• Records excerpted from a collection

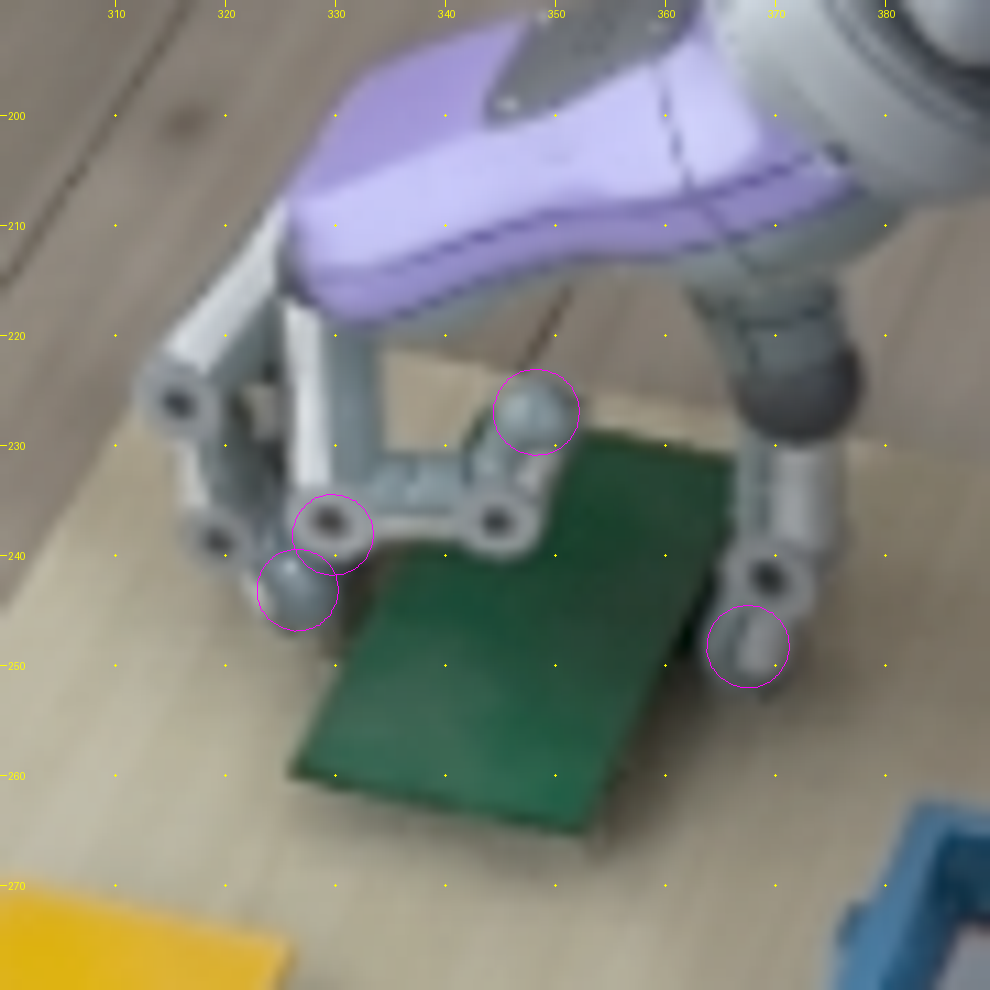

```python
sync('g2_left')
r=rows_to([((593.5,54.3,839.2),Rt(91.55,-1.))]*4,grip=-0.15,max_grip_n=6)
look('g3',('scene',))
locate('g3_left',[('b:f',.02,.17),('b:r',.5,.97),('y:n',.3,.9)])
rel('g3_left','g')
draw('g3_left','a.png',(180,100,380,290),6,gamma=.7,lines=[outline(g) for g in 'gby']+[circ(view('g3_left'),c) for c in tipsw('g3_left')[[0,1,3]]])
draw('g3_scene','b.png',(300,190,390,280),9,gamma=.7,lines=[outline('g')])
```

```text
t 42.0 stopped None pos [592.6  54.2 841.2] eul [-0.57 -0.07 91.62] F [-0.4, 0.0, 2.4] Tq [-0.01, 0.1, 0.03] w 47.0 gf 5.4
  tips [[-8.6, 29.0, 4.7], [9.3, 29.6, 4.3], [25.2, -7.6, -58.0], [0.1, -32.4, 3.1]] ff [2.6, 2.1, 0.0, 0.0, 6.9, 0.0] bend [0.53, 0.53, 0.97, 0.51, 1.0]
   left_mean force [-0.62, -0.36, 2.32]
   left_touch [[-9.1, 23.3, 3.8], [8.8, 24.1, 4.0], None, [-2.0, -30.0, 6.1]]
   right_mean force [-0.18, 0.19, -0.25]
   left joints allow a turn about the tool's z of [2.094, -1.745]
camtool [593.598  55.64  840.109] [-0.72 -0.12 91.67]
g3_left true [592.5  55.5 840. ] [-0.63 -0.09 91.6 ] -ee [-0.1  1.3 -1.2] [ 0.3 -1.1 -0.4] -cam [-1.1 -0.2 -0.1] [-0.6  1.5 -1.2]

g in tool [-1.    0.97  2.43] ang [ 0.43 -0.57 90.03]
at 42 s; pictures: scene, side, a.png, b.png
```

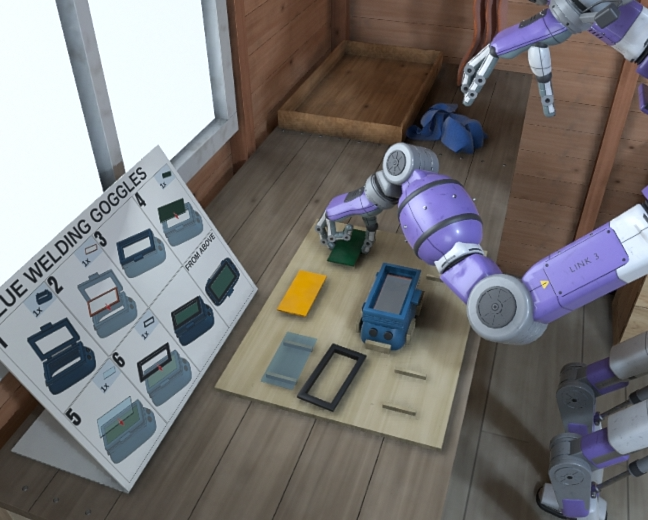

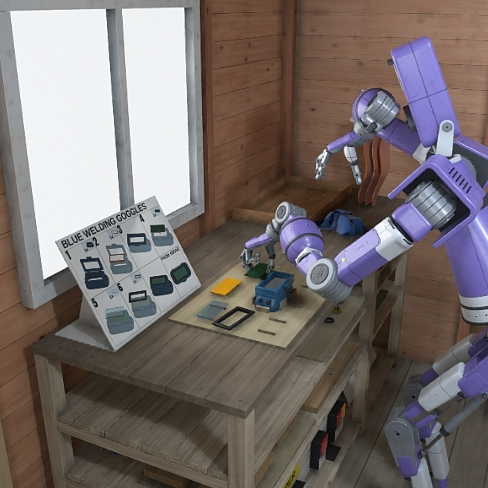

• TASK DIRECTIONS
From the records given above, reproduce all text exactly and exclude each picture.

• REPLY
```python
sync('g2_left')
r=rows_to([((593.5,54.3,839.2),Rt(91.55,-1.))]*4,grip=-0.15,max_grip_n=6)
look('g3',('scene',))
locate('g3_left',[('b:f',.02,.17),('b:r',.5,.97),('y:n',.3,.9)])
rel('g3_left','g')
draw('g3_left','a.png',(180,100,380,290),6,gamma=.7,lines=[outline(g) for g in 'gby']+[circ(view('g3_left'),c) for c in tipsw('g3_left')[[0,1,3]]])
draw('g3_scene','b.png',(300,190,390,280),9,gamma=.7,lines=[outline('g')])
```

```text
t 42.0 stopped None pos [592.6  54.2 841.2] eul [-0.57 -0.07 91.62] F [-0.4, 0.0, 2.4] Tq [-0.01, 0.1, 0.03] w 47.0 gf 5.4
  tips [[-8.6, 29.0, 4.7], [9.3, 29.6, 4.3], [25.2, -7.6, -58.0], [0.1, -32.4, 3.1]] ff [2.6, 2.1, 0.0, 0.0, 6.9, 0.0] bend [0.53, 0.53, 0.97, 0.51, 1.0]
   left_mean force [-0.62, -0.36, 2.32]
   left_touch [[-9.1, 23.3, 3.8], [8.8, 24.1, 4.0], None, [-2.0, -30.0, 6.1]]
   right_mean force [-0.18, 0.19, -0.25]
   left joints allow a turn about the tool's z of [2.094, -1.745]
camtool [593.598  55.64  840.109] [-0.72 -0.12 91.67]
g3_left true [592.5  55.5 840. ] [-0.63 -0.09 91.6 ] -ee [-0.1  1.3 -1.2] [ 0.3 -1.1 -0.4] -cam [-1.1 -0.2 -0.1] [-0.6  1.5 -1.2]

g in tool [-1.    0.97  2.43] ang [ 0.43 -0.57 90.03]
at 42 s; pictures: scene, side, a.png, b.png
```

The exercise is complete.